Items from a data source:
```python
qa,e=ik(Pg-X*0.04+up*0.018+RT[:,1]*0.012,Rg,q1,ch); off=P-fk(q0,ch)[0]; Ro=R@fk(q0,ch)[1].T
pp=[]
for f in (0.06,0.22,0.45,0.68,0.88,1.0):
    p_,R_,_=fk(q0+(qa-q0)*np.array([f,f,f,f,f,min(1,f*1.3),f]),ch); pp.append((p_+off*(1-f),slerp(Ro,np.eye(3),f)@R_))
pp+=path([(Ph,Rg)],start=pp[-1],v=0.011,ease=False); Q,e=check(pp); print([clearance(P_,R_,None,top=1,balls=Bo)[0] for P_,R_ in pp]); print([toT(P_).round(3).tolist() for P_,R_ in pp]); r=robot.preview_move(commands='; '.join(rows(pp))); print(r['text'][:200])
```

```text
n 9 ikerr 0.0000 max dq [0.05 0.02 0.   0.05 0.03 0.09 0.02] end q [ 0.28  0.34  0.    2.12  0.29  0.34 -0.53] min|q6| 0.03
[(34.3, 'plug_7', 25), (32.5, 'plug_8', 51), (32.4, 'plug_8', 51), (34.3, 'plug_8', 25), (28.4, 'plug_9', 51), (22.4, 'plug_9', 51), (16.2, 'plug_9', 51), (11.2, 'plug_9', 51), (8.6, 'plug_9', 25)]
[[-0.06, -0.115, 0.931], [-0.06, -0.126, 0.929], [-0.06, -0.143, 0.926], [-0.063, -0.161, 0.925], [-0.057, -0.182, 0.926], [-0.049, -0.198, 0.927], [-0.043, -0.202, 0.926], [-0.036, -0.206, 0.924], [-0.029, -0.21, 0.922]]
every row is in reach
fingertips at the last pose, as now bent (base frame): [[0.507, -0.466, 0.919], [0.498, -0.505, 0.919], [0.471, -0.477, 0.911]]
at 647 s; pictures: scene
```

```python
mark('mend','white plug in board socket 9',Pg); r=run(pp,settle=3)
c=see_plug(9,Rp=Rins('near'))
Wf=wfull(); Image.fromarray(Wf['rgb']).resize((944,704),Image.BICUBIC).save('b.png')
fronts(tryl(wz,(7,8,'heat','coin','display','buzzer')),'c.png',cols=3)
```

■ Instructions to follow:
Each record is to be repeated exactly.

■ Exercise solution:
```python
qa,e=ik(Pg-X*0.04+up*0.018+RT[:,1]*0.012,Rg,q1,ch); off=P-fk(q0,ch)[0]; Ro=R@fk(q0,ch)[1].T
pp=[]
for f in (0.06,0.22,0.45,0.68,0.88,1.0):
    p_,R_,_=fk(q0+(qa-q0)*np.array([f,f,f,f,f,min(1,f*1.3),f]),ch); pp.append((p_+off*(1-f),slerp(Ro,np.eye(3),f)@R_))
pp+=path([(Ph,Rg)],start=pp[-1],v=0.011,ease=False); Q,e=check(pp); print([clearance(P_,R_,None,top=1,balls=Bo)[0] for P_,R_ in pp]); print([toT(P_).round(3).tolist() for P_,R_ in pp]); r=robot.preview_move(commands='; '.join(rows(pp))); print(r['text'][:200])
```

```text
n 9 ikerr 0.0000 max dq [0.05 0.02 0.   0.05 0.03 0.09 0.02] end q [ 0.28  0.34  0.    2.12  0.29  0.34 -0.53] min|q6| 0.03
[(34.3, 'plug_7', 25), (32.5, 'plug_8', 51), (32.4, 'plug_8', 51), (34.3, 'plug_8', 25), (28.4, 'plug_9', 51), (22.4, 'plug_9', 51), (16.2, 'plug_9', 51), (11.2, 'plug_9', 51), (8.6, 'plug_9', 25)]
[[-0.06, -0.115, 0.931], [-0.06, -0.126, 0.929], [-0.06, -0.143, 0.926], [-0.063, -0.161, 0.925], [-0.057, -0.182, 0.926], [-0.049, -0.198, 0.927], [-0.043, -0.202, 0.926], [-0.036, -0.206, 0.924], [-0.029, -0.21, 0.922]]
every row is in reach
fingertips at the last pose, as now bent (base frame): [[0.507, -0.466, 0.919], [0.498, -0.505, 0.919], [0.471, -0.477, 0.911]]
at 647 s; pictures: scene
```

```python
mark('mend','white plug in board socket 9',Pg); r=run(pp,settle=3)
c=see_plug(9,Rp=Rins('near'))
Wf=wfull(); Image.fromarray(Wf['rgb']).resize((944,704),Image.BICUBIC).save('b.png')
fronts(tryl(wz,(7,8,'heat','coin','display','buzzer')),'c.png',cols=3)
```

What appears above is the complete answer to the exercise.